Quantum charge fluctuations of a proximitized nanowire

TL;DR

This paper studies how quantum charge fluctuations in a proximitized nanowire are influenced by superconductivity, magnetic field, and junction conductance, revealing complex behaviors including charge Kondo physics and topological phase effects.

Contribution

It provides a detailed analysis of charge behavior in proximitized nanowires under various conditions, connecting quantum fluctuations to topological and Kondo physics.

Findings

Charge function $Q( N_g)$ is continuous due to quantum fluctuations.

In the topological phase, $Q( N_g)$ shows $e$-periodic steps.

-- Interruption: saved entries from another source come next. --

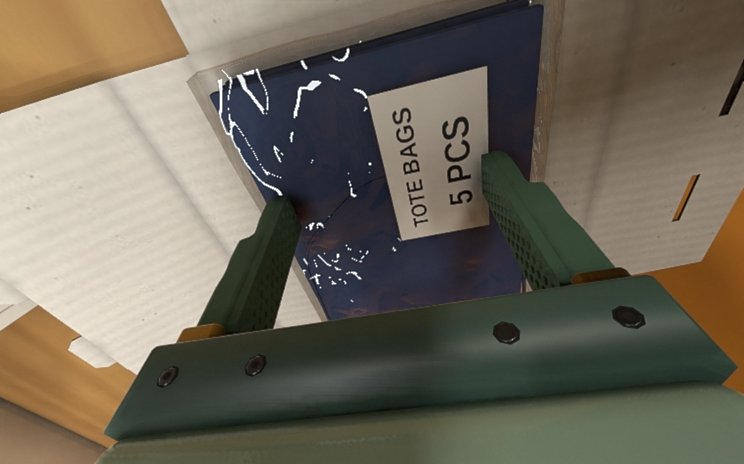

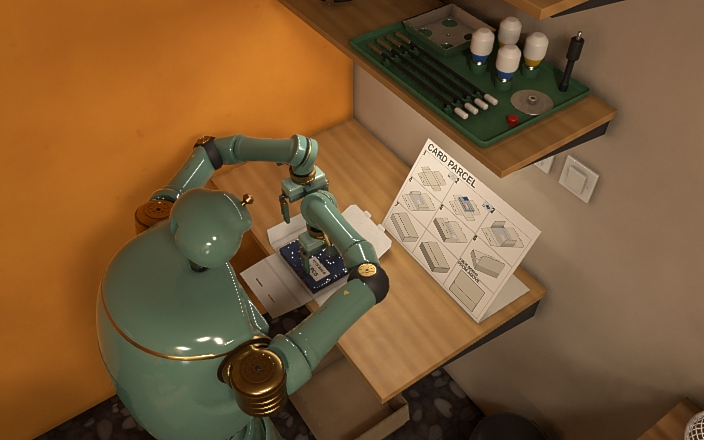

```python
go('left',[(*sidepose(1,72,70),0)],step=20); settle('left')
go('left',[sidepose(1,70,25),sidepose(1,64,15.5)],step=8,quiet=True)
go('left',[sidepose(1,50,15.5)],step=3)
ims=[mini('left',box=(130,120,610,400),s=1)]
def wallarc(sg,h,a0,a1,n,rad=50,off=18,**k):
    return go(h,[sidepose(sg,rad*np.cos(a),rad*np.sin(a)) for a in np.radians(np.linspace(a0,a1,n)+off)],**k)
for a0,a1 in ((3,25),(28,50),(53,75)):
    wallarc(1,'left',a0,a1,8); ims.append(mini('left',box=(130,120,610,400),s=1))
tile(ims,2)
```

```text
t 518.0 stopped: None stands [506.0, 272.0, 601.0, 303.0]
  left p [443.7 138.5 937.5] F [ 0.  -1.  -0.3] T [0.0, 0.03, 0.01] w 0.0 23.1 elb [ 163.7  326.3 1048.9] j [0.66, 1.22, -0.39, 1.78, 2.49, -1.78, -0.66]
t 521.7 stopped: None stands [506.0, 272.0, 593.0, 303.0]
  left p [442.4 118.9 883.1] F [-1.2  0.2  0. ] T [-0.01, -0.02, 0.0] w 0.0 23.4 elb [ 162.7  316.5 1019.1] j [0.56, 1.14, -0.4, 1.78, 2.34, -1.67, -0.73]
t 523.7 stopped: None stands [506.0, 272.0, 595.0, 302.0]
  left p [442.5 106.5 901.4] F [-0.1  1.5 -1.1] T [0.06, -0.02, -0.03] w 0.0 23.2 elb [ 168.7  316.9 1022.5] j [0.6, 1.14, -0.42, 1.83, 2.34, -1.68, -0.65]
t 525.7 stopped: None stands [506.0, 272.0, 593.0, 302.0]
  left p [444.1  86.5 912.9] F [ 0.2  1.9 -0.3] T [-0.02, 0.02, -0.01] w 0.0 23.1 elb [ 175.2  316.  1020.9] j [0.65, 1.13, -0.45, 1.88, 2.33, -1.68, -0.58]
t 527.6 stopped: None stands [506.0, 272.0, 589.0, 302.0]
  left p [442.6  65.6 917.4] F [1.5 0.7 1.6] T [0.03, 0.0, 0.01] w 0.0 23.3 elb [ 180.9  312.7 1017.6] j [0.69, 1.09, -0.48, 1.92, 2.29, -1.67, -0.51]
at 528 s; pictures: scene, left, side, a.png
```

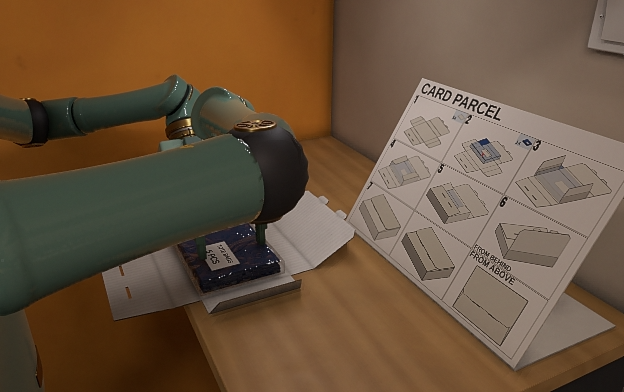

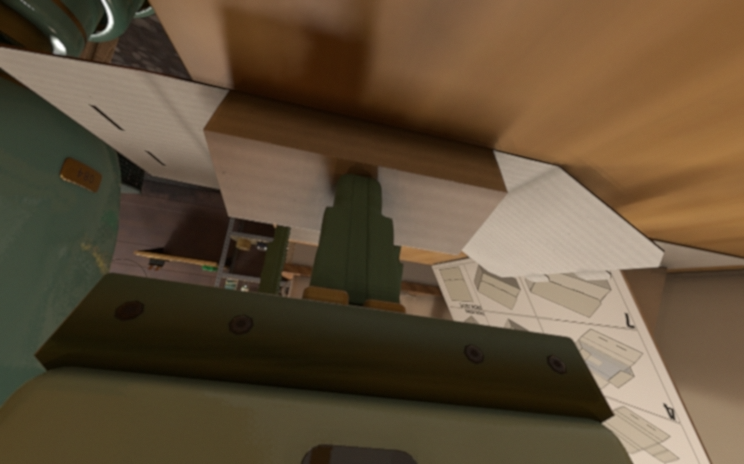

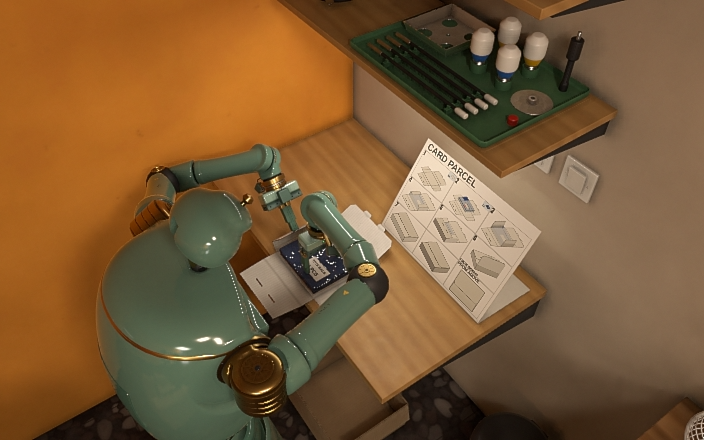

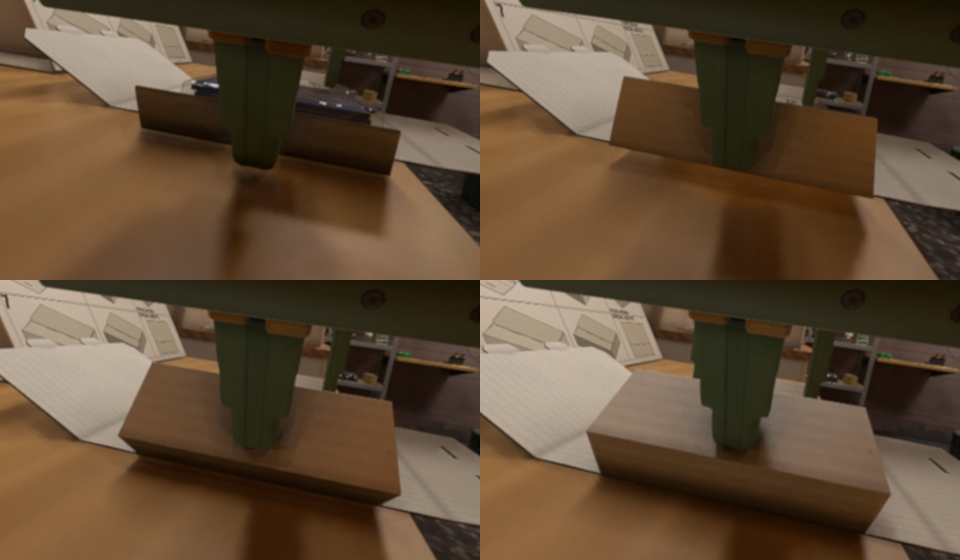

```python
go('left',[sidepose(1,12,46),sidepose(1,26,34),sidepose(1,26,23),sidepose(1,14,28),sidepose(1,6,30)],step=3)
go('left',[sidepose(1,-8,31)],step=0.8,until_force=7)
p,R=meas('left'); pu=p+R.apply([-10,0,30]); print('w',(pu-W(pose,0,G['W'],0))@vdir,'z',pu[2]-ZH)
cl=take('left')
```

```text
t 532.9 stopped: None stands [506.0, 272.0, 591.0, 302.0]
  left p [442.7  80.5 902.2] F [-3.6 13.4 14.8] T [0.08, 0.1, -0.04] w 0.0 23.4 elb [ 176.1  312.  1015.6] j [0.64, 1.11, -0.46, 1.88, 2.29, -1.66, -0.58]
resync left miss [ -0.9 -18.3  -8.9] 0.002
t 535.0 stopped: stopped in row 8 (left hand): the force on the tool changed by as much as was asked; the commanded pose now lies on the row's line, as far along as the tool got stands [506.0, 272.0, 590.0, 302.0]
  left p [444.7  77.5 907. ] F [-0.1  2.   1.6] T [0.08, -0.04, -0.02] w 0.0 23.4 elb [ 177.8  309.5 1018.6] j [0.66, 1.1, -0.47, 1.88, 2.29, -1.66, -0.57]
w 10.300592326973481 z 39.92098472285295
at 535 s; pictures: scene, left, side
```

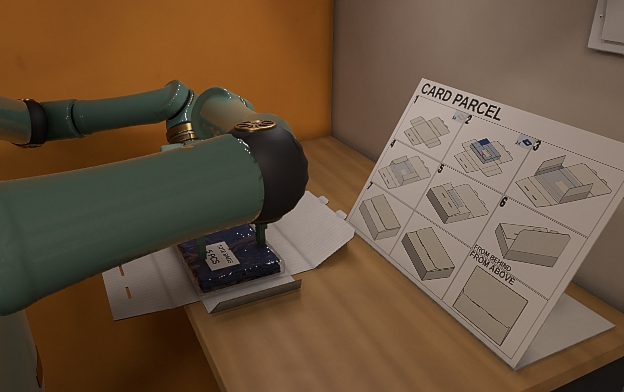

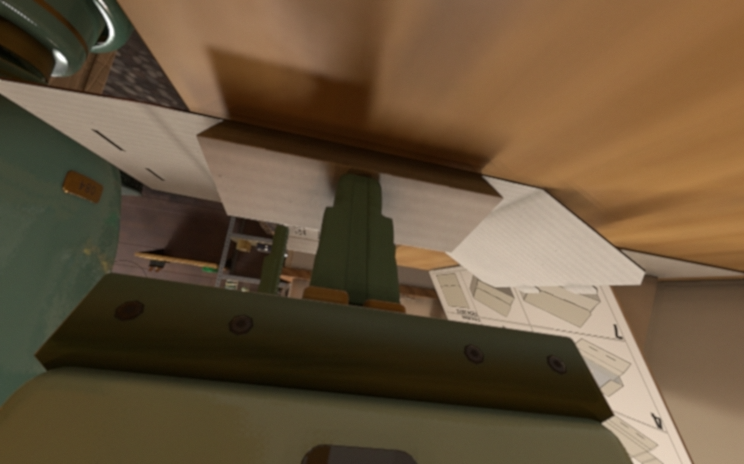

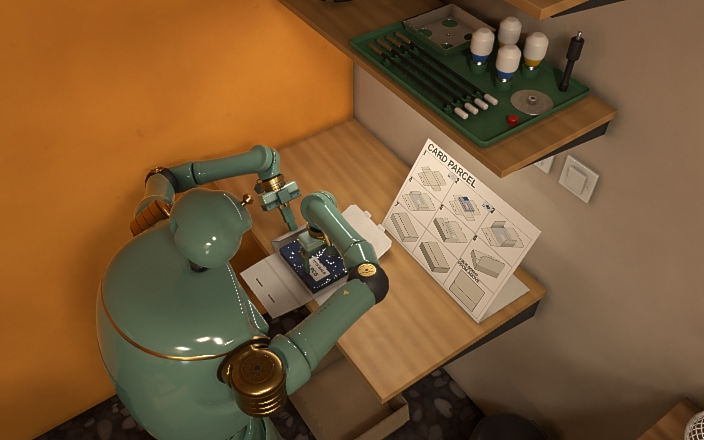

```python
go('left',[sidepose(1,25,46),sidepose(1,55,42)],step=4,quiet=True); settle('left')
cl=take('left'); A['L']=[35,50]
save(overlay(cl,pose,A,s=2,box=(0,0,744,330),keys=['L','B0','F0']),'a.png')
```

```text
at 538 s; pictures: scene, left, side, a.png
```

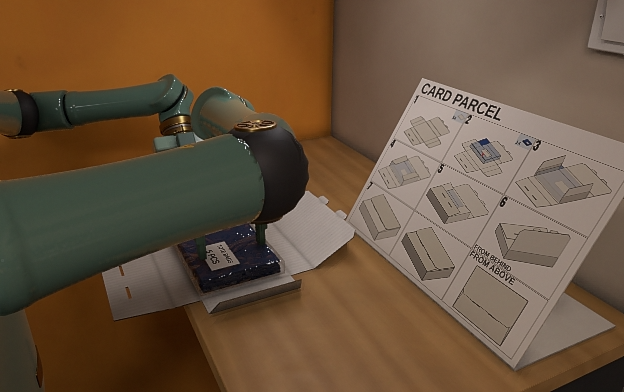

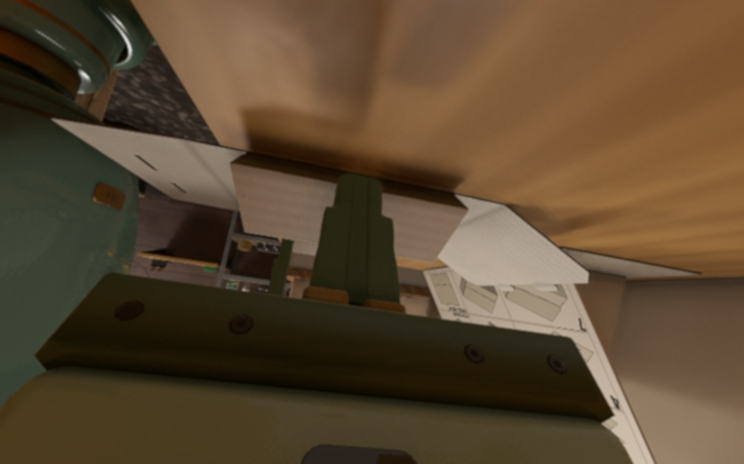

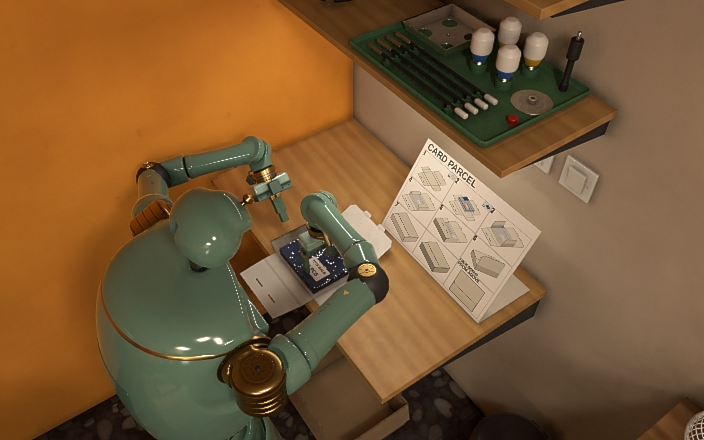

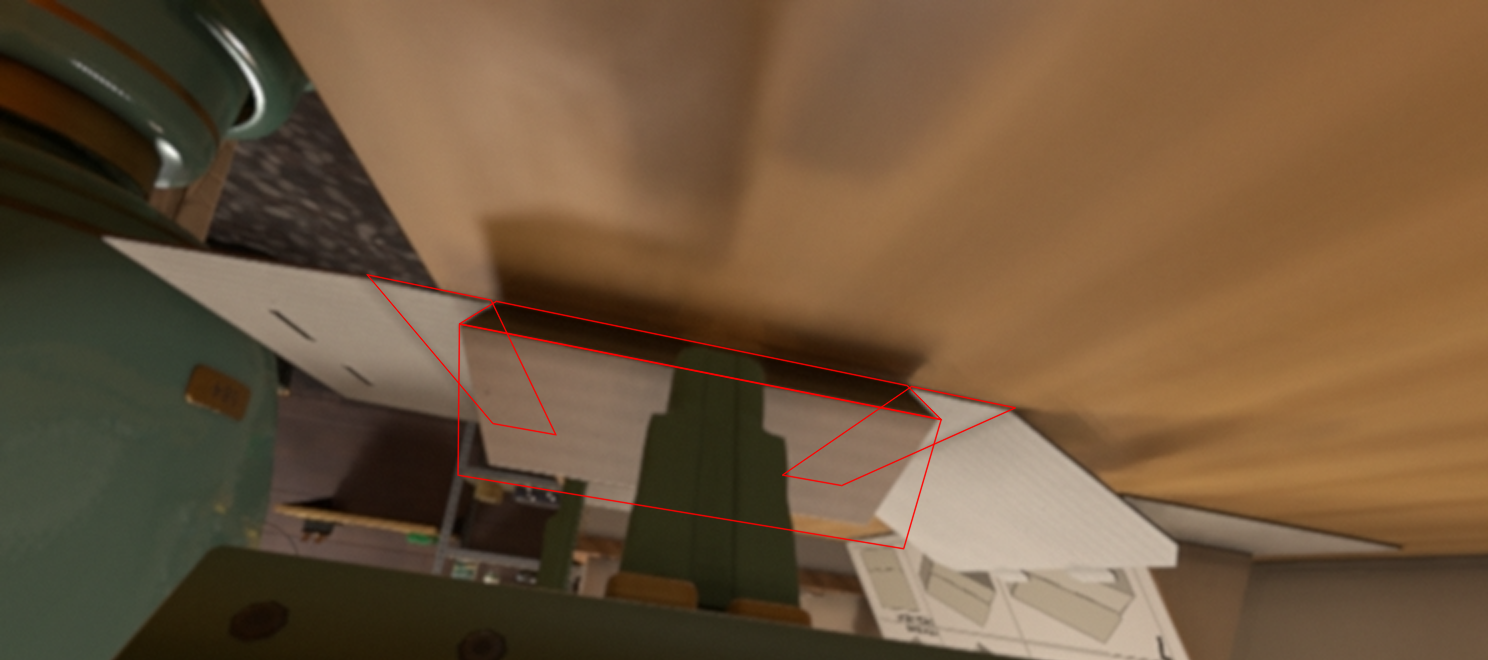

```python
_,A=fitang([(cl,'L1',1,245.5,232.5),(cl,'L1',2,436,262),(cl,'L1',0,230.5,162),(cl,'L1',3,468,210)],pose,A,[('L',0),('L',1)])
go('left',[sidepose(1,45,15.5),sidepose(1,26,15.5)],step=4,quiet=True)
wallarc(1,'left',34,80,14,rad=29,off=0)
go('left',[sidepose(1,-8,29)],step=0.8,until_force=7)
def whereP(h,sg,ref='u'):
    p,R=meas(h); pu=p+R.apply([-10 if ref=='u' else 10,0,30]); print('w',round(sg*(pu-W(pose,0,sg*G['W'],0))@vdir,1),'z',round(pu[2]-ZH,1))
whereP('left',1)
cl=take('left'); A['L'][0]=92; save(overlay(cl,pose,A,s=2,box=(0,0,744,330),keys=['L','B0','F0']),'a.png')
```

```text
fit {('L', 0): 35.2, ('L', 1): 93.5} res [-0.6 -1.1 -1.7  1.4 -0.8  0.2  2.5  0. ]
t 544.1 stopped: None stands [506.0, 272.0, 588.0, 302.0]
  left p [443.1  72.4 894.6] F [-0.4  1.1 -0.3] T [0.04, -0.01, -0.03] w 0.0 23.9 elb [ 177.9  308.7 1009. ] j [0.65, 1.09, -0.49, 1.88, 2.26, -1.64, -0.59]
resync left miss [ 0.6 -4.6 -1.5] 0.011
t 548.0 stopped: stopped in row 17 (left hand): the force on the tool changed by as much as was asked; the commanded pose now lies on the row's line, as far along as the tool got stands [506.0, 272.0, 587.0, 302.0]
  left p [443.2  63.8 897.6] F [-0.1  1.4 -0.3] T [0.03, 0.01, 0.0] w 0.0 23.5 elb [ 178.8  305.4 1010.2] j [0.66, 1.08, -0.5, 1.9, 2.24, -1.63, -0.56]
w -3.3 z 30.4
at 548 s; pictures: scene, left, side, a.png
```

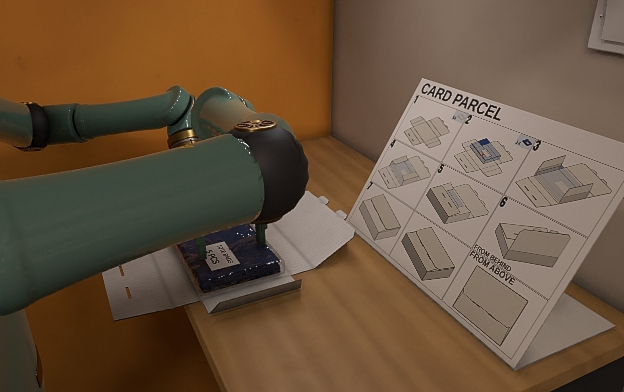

Different regimes exhibit Kondo physics and Breit-Wigner resonances.

Abstract

Motivated by recent experiment, we consider charging of a nanowire which is proximitized by a superconductor and connected to a normal-state lead by a single-channel junction. The charge $Q$ of the nanowire is controlled by gate voltage $e{\cal N}_g/C$. A finite conductance of the contact allows for quantum charge fluctuations, making the function $Q(\mathcal{N}_g)$ continuous. It depends on the relation between the superconducting gap $\Delta$ and the effective charging energy $E^*_C$. The latter is determined by the junction conductance, in addition to the geometrical capacitance of the proximitized nanowire. We investigate $Q(\mathcal{N}_g)$ at zero magnetic field $B$, and at fields exceeding the critical value $B_c$ corresponding to the topological phase transition. Unlike the case of $\Delta = 0$, the function $Q(\mathcal{N}_g)$ is analytic even in the limit of negligible level spacing in the nanowire. At $B=0$ and $\Delta>E^*_C$, the maxima of $dQ/d\mathcal{N}_g$ are smeared by $2e$-fluctuations described by a single-channel "charge Kondo" physics, while the $B=0$, $\Delta<E^*_C$ case is described by a crossover between the Kondo and mixed-valence regimes of the Anderson impurity model. In the topological phase, $Q(\mathcal{N}_g)$ is analytic function of the gate voltage with $e$-periodic steps. In the weak tunneling limit, $dQ/d\mathcal{N}_g$ has peaks corresponding to Breit-Wigner resonances, whereas in the strong tunneling limit (i.e., small reflection amplitude $r$ ) these resonances are broadened, and $dQ/d\mathcal{N}_g-e \propto r\cos(2\pi \mathcal{N}_g)$.